10. A copy of Articles of Association of Philips Anand Lamp Industries Ltd. (PALI) placed on record clearly reveals that PALI has clearly functioned as a subsidiary of PIL, clearly proving that they are "related persons" as defined under Section 4(4)(c) of the Central Excise Act. Even being subsidiary, PIL and Philips Holland were treated as a single entity in the Articles of Association. The arrangements made through various agreements made between the players reveals that the price at which PALI would sell to PIL were to be arrived at by reducing the next selling price charged by PIL to its dealers by an amount equal to 15% of the net selling price. In addition, the Lamp Sales Agreement signed by PALI and PIL on 5-1-1984 throws further light as contained. Article 8(d) as to who would bell the cat:

In case the manufacturer (PALI) is required by the Central Excise authorities to pay excise duty on the lamps at the rate or assessable value which, in the opinion of the buyer (Peico), is not warranted by law, the manufacturer shall, if so required by the buyer, take appropriate legal action to dispute such rate or assessable value as the case may be...All reasonable cost and expenses incurred by the manufacturer in relation to such legal action shall be borne by the buyer.
In addition, the various agreements clearly indicate that there was substantial interest between the players which has been made explicit through their various clauses, establishing a clear relationship between PIL and PALI. In the said Articles of Association, it is apparent that 'Philips' holds not less than 51% of the equity capital of the company and has seven nominees on the Board. In the year 1991, the ratio was 63:37 and that out of seven Directors, five were from 'Philips'. In view of this composition, it is crystal clear that a complete and dominant control had been exercised by 'Philips' over PALI. The subsequent agreement called 'Lamp Sale Agreement' also goes to prove that PIL controlled the purchase price of the goods from PALI by referring to its selling price for its dealers. As already discussed, there exists an undeniable supremacy of PIL in determining the price at which PALI could sell. The 'secret understanding' between PIL and PALI has unearthed the modus operandi adopted by 'Philips' to dilute the control of Anands for a consideration. There is no dispute on the recovery and genuineness of this secret document between PIL and PALI.

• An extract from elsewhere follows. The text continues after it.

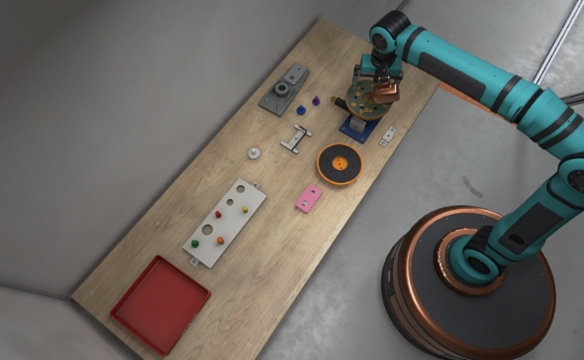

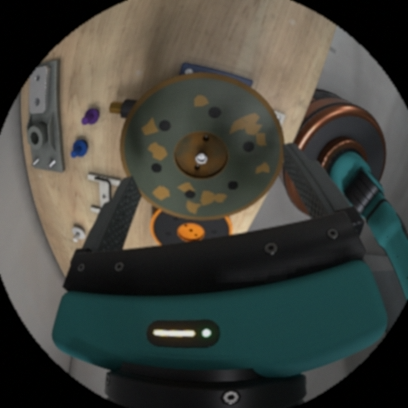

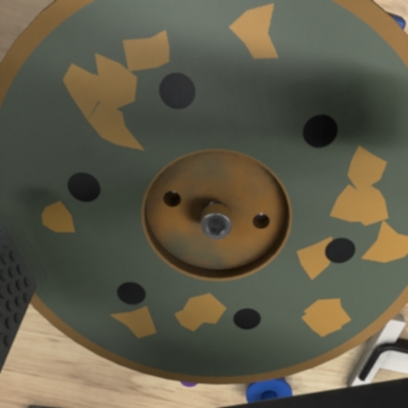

11. In view of the facts and circumstances, we do not find any reason to waive the requirement of pre-deposit. It is, therefore, directed that there shall be an interim stay of the impugned order on the applicants' depositing the entire amount of duty and also 50% (fifty per cent) of the penalty in terms of the impugned order within a period of eight weeks from today, failing which the appeals shall stand dismissed. On depositing the said amount, the balance amount of penalty shall stand waived and recovery stayed during the pendency of the appeals.

12. To come up for reporting compliance and further orders on 13th October, 2006.

13. Both the appeals stand disposed of accordingly.

(Dictated and pronounced in the open Court).